Boundaries and barbarians: ontological (in)security and the [cyber?] war on universities

Jana Bacevic:

In this context, it should not be surprising that many academics fear digital technologies: anything that tests the material/symbolic boundaries of our own existence is bound to be seen as troubling/dirty/dangerous. This brings to mind Kavafy’s poem (and J.M. Coetzee’s novel) Waiting for the Barbarians, in which an outpost of the Empire prepares for the attack of ‘the barbarians’ – that, in fact, never arrives. The trope of the university as a bulwark against and/or at danger of descending into barbarism has been explored by a number of writers, including Thorstein Veblen and, more recently, Roy Coleman. Regardless of the accuracy or historical stretchability of the trope, what I am most interested in is its use as a simultaneously diagnostic and normative narrative that frames and situates the current transformation of higher education and research.

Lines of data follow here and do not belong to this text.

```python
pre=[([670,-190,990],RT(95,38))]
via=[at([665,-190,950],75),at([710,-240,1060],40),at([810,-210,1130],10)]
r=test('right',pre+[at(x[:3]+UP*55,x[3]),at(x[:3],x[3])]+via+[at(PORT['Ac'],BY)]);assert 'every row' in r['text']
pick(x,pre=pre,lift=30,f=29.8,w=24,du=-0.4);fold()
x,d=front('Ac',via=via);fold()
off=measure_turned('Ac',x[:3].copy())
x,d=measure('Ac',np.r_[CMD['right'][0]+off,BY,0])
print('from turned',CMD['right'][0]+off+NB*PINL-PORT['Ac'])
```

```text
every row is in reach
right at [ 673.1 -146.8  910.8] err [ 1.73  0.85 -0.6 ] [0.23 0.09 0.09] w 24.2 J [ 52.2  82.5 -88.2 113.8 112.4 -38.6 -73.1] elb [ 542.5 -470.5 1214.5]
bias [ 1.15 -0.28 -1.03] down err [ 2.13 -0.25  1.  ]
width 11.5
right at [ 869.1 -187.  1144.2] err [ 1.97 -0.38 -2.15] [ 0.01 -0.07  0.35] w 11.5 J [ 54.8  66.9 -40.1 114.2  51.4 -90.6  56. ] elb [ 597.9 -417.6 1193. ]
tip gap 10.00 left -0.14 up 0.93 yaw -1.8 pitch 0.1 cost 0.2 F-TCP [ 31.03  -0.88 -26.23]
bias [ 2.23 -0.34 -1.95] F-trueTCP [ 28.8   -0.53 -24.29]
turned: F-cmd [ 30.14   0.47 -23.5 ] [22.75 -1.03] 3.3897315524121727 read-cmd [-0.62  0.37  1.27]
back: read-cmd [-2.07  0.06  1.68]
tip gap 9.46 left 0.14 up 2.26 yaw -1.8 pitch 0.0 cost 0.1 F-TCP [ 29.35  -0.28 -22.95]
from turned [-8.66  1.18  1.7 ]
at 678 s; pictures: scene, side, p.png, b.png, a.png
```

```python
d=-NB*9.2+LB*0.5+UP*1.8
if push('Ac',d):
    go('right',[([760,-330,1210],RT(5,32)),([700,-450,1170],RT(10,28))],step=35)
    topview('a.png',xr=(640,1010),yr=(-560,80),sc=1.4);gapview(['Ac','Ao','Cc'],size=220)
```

As the last line of Kavafy’s poem suggests, barbarians represent ‘a kind of solution’: a solution for the otherwise unanswered question of the role and purpose of universities in the 21st century, which began to be asked ever more urgently with the post-war expansion of higher education, only to be shut down by the integration/normalization of the soixante-huitards in what Boltanski and Chiapello have recognised as contemporary capitalism’s almost infinite capacity to appropriate critique. Disentangling this dynamic is key to understanding contemporary clashes and conflicts over the nature of knowledge production. Rather than locating dangers to the university firmly beyond the gates, then, perhaps we could use the current crisis to think about how we perceive, negotiate, and preserve the boundaries between ‘in’ and ‘out’. Until we have a space to do that, I believe we will continue building walls only to realise we have been left on the wrong side.